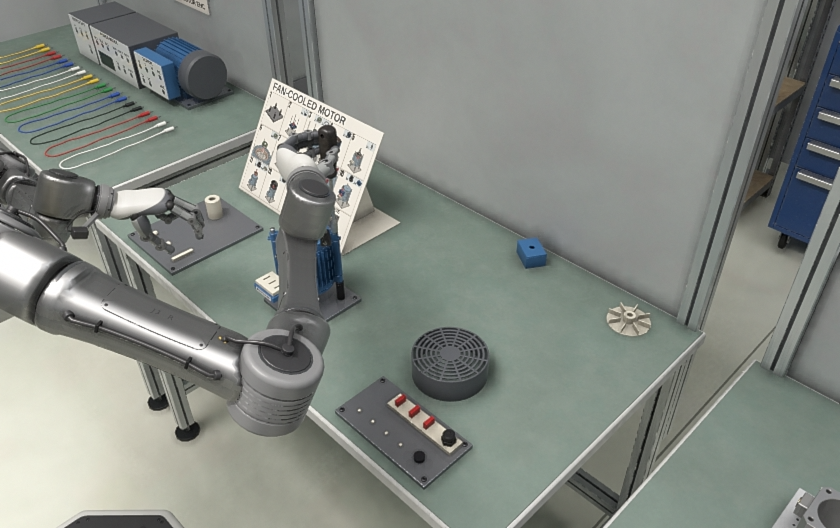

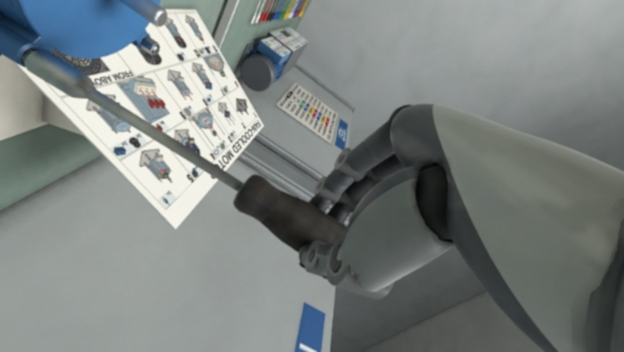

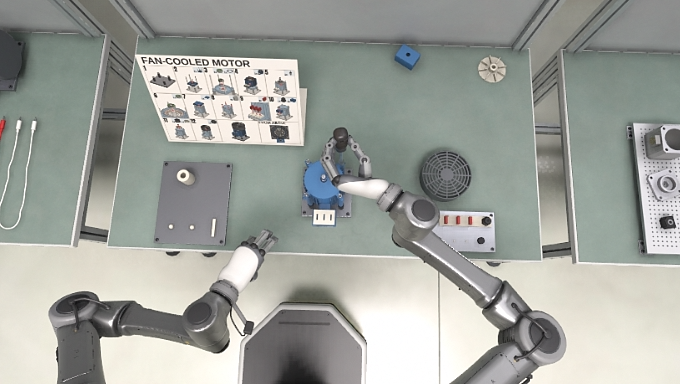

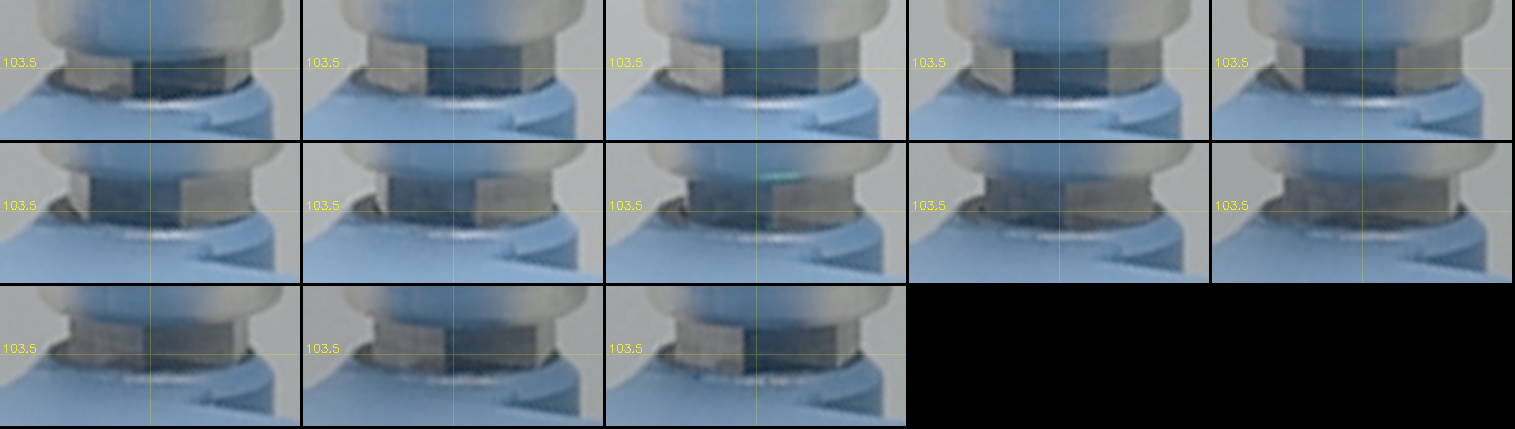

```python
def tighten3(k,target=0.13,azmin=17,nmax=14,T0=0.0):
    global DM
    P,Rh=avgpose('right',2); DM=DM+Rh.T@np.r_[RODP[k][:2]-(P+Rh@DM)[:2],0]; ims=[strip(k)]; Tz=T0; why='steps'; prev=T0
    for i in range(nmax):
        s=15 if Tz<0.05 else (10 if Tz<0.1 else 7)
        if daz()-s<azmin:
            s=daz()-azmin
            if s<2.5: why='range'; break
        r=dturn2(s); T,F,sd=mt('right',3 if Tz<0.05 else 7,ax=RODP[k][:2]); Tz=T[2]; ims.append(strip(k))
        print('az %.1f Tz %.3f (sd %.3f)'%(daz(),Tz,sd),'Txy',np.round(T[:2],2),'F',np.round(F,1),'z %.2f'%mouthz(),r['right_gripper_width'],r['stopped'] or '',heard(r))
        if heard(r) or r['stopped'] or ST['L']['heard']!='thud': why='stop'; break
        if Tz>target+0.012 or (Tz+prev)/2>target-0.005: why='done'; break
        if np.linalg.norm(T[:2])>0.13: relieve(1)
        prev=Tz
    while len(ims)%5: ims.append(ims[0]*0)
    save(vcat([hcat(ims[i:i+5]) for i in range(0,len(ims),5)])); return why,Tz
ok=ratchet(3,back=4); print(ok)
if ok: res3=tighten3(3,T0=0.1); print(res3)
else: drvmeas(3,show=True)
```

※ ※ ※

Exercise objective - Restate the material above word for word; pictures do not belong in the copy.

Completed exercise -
```python
def tighten3(k,target=0.13,azmin=17,nmax=14,T0=0.0):
    global DM
    P,Rh=avgpose('right',2); DM=DM+Rh.T@np.r_[RODP[k][:2]-(P+Rh@DM)[:2],0]; ims=[strip(k)]; Tz=T0; why='steps'; prev=T0
    for i in range(nmax):
        s=15 if Tz<0.05 else (10 if Tz<0.1 else 7)
        if daz()-s<azmin:
            s=daz()-azmin
            if s<2.5: why='range'; break
        r=dturn2(s); T,F,sd=mt('right',3 if Tz<0.05 else 7,ax=RODP[k][:2]); Tz=T[2]; ims.append(strip(k))
        print('az %.1f Tz %.3f (sd %.3f)'%(daz(),Tz,sd),'Txy',np.round(T[:2],2),'F',np.round(F,1),'z %.2f'%mouthz(),r['right_gripper_width'],r['stopped'] or '',heard(r))
        if heard(r) or r['stopped'] or ST['L']['heard']!='thud': why='stop'; break
        if Tz>target+0.012 or (Tz+prev)/2>target-0.005: why='done'; break
        if np.linalg.norm(T[:2])>0.13: relieve(1)
        prev=Tz
    while len(ims)%5: ims.append(ims[0]*0)
    save(vcat([hcat(ims[i:i+5]) for i in range(0,len(ims),5)])); return why,Tz
ok=ratchet(3,back=4); print(ok)
if ok: res3=tighten3(3,T0=0.1); print(res3)
else: drvmeas(3,show=True)
```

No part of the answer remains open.